The present invention was made in view of the above, and a primary object thereof is to provide a tire capable of improving the traction performance by making the ground contact pressure uniform during tire rotation.

Means for Solving the Problems

The present invention is a tire including a tread portion bound with an intended tire rotational direction, wherein the tread portion is provided with a plurality of blocks, each of the blocks includes a first ground contact edge, which is a ground contact edge on a heel side in the tire rotational direction, and a second ground contact edge, which is the ground contact edge on a toe side in the tire rotational direction, and a second tire radius which is a tire radius at the second ground contact edge is larger than a first tire radius which is the tire radius at the first ground contact edge.

In the pneumatic tire according to the present invention, it is preferred that the second tire radius is lamer than the first tire radius by 0.3 mm or more and 1.5 mm or less.

In the pneumatic tire according to the present invention, it is preferred that each of the blocks has a side wall extending inward in a tire radial direction from the second ground contact edge, and the side wall is parallel to a tire radial direction reference line which is a radial linear line passing through the first ground contact edge.

In the pneumatic tire according to the present invention, it is preferred that each of the blocks includes a protruding portion protruding radially outward from a reference plane defined by the first tire radius, the side wall is provided in the protruding portion, and the reference plane is a plane passing through the first ground contact edge and an imaginary line on a side surface on the toe side of the block, the imaginary line being arranged at a distance equal to the first tire radius from a tire center.

In the pneumatic tire according to the present invention, it is preferred that each of the blocks has a ground contacting surface extending in an arc shape in a tire circumferential direction between the first ground contact edge and the second ground contact edge, and a radius of curvature of the ground contacting surface is 0.5 times or more and 2.0 times or less the first tire radius.

In the pneumatic tire according to the present invention, it is preferred that each of the blocks has a rubber hardness of 55 degrees or more and 70 degrees or less.

In the pneumatic tire according to the present invention, it is preferred that a pitch length of the blocks adjacent to each other in the tire circumferential direction is 25 mm or more and 50 mm or less.

In the pneumatic tire according to the present invention, it is preferred that the tread portion includes a block row in which 50 to 80 blocks are arranged in a tire circumferential direction.

Effects of the Invention

In the pneumatic tire according to the present invention, each of the blocks includes the first ground contact edge which is the ground contact edge on the heel side in the tire rotational direction and the second ground contact edge which is the ground contact edge on the toe side in the tire rotational direction, and the second tire radius which is the tire radius at the second ground contact edge is larger than the first tire radius which is the tire radius at the first ground contact edge.
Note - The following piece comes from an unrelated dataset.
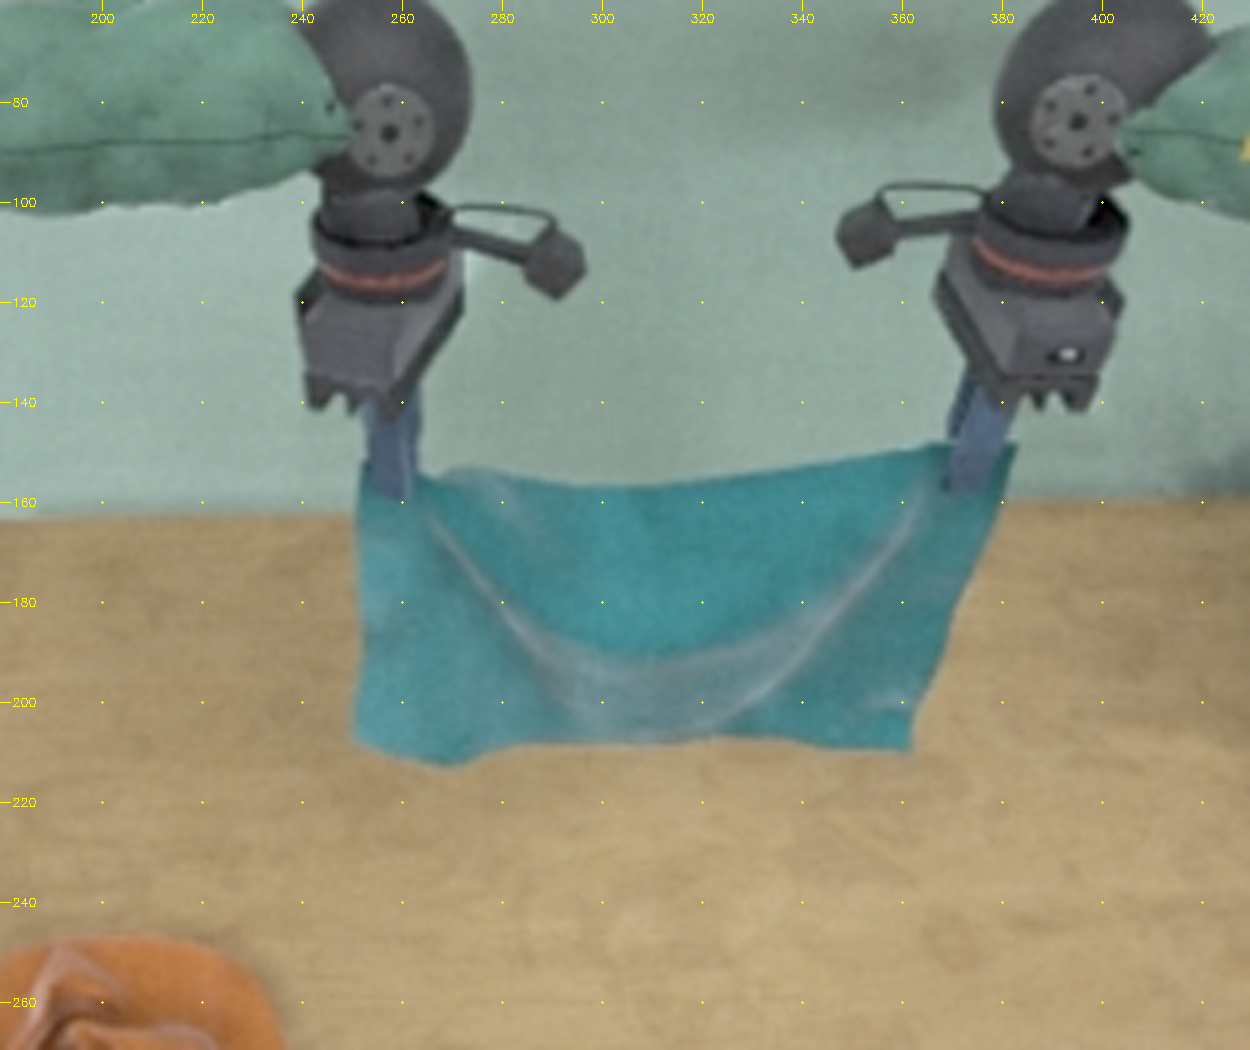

In the tire configured as such, a local change in the ground contact pressure during rotation is suppressed, therefore, the ground contact pressure at the first ground contact edge and the ground contact pressure at the second ground contact edge can be uniformized. Thereby, in the tire of the present invention, it is possible that the traction performance is improved.

MODE FOR CARRYING OUT THE INVENTION

An embodiment of the present invention will now be described in conjunction with accompanying drawings.

FIG. 1is a schematic side view of a tire1of the present embodiment. As shown inFIG. 1, the tire1of the present embodiment is suitably used as a pneumatic tire to be mounted on a 4 WD vehicle and the like capable of running on rough terrain. The tire1is not limited to such an embodiment and can be used as appropriate for a variety of tires, such as pneumatic tires to be mounted on motorcycles, passenger cars, heavy load vehicles, and the like, and non-pneumatic tires that are not filled with pressurized air inside the tire, for example.

The Tire1in the present embodiment has a tread portion2bound with an intended tire rotational direction (R). A plurality of blocks3are formed in the tread portion2of the present embodiment. The tire1having the tread portion2configured as such is suitable for running on rough terrain, such as snowy roads, muddy roads, and the like.

FIG. 2is an enlarged view of part (A) ofFIG. 1. As shown inFIG. 2, each of the blocks3of the present embodiment includes a first ground contact edge4, which is a ground contact edge on the heel side in the tire rotational direction (R), and a second ground contact edge5, which is the ground contact edge on the toe side in the tire rotational direction (R). Here, the ground contact edges of the blocks3are edges in a tire circumferential direction of the blocks3, and when the edges extend in a tire axial direction, the ground contact edges are formed in a linear shape, and when the edges extend obliquely with respect to the tire axial direction, the ground contact edges are formed in a dot shape.

In the present embodiment, a second tire radius (r2), which is the tire radius at the second ground contact edge5, is larger than a first tire radius (r1), which is the tire radius at the first ground contact edge4. In the tire1configured as such, a local change in the ground contact pressure during rotation is suppressed, therefore, it is possible that the ground contact pressure at the first ground contact edge4and the ground contact pressure at the second ground contact edge5are made uniform. Thereby, in the tire1of the present embodiment, it is possible that the traction performance is improved.

As a more preferred embodiment, the second tire radius (r2) is greater than the first tire radius (r1) by 0.3 mm or more and 1.5 mm or less. In other words; it is preferred that a difference (h) between the second tire radius (r2) and the first tire radius (r1) is 0.3 mm or more and 1.5 mm or less. When the difference (h) between the second tire radius (r2) and the first tire radius (r1) is 0.3 mm or more, the locally high ground contact pressure at the first ground contact edge4can be suppressed. When the difference (h) between the second tire radius (r2) and the first tire radius (r1) is 1.5 mm or less, the locally high ground contact pressure at the second ground contact edge5can be suppressed.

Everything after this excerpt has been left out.